Cuban human rights leader details govt offer of freedom for more prisoners

By Paul Haven, AP
Monday, October 4, 2010

Rights leader: More Cuban prisoners to go free

HAVANA — A Cuban human rights leader on Monday revealed the names of nine inmates apparently offered early release by the government in exchange for accepting exile, including some convicted of violent crimes such as hijacking, assault and piracy.

During formal jailhouse interviews in recent days, the nine men were told to compile a list of no more than eight family members who could go with them into exile, said Elizardo Sanchez, head of the Cuban Commission on Human Rights and National Reconciliation.

“This massive release is good news,” Sanchez said in a written statement.

The communist government has not commented.

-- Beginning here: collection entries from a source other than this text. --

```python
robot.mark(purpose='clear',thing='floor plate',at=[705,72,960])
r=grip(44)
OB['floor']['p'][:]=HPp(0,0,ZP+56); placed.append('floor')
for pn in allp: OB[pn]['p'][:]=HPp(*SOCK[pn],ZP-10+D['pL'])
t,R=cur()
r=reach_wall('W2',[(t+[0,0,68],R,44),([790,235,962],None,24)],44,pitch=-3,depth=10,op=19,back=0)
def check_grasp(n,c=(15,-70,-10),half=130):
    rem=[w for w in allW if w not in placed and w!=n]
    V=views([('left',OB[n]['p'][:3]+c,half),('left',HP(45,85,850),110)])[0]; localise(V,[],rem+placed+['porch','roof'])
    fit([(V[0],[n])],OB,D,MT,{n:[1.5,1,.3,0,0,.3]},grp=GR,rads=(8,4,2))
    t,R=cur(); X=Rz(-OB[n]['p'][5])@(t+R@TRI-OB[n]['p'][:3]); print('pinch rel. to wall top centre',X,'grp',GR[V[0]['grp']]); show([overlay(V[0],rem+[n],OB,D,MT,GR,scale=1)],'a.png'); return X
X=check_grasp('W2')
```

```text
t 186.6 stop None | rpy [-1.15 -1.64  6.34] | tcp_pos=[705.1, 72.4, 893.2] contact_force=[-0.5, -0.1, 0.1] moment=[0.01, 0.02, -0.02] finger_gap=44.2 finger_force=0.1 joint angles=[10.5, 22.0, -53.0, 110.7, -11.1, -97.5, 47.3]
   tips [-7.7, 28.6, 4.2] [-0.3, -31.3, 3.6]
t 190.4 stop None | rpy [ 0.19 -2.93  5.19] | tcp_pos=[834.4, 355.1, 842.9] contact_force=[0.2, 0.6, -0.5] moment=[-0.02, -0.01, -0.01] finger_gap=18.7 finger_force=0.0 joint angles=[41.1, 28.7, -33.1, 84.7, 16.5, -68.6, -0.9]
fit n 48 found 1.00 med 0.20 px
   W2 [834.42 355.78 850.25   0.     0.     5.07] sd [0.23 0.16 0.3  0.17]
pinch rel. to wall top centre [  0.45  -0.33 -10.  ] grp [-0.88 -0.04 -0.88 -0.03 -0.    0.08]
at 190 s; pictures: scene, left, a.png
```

Word of the expected releases — which first came out over the weekend — is the latest sign that Cuba’s surprise decision to empty its jail of many political prisoners will not be limited to the 52 “prisoners of conscience” whose release had already been promised.

Those prisoners — jailed in a 2003 sweep — were all locked up for nonviolent activism and other opposition activities and are considered political prisoners by London-based Amnesty International.

But the government is holding about 100 other people who are not on Amnesty’s list, many because they have been convicted of murder, hijacking and other violent crimes. Some human rights organizations believe the convictions and lengthy sentences were politically motivated.

The list released by Sanchez on Monday includes three men — Leudis Arce Romero, Lazaro Avila Sierra and Francisco Reyes Rodriguez — serving life sentences for hijacking a plane from Cuba’s Isla de la Juventud in 2003 and demanding it be taken to the United States.

Others on the list were convicted of violent crimes including piracy, assault and “terrorism,” and were serving sentences ranging from six to 15 years.

The only prisoner on the list not convicted of a violent crime was Pavel Hernandez, who was sentenced to six years in jail for trying to leave Cuba illegally.

The release of the first wave of 52 prisoners came as part of a landmark July deal between Cuba and the island’s Roman Catholic Church that was brokered by Spain’s government. So far, 39 former inmates from those jailed in the 2003 crackdown have been sent with their families into exile in Spain, with one of them then settling in Chile.

Sanchez did not say where any prisoner freed as part of a second group of releases could end up.

In Madrid on Monday, the Spanish Foreign Ministry said it has no immediate plans to take in any freed Cuban prisoners outside of the 52 whose release was negotiated by the Catholic Church. The ministry said it was not aware of any of the nine on Sanchez’s list having asked to go to Spain, or of Spain having been contacted with regard to taking them.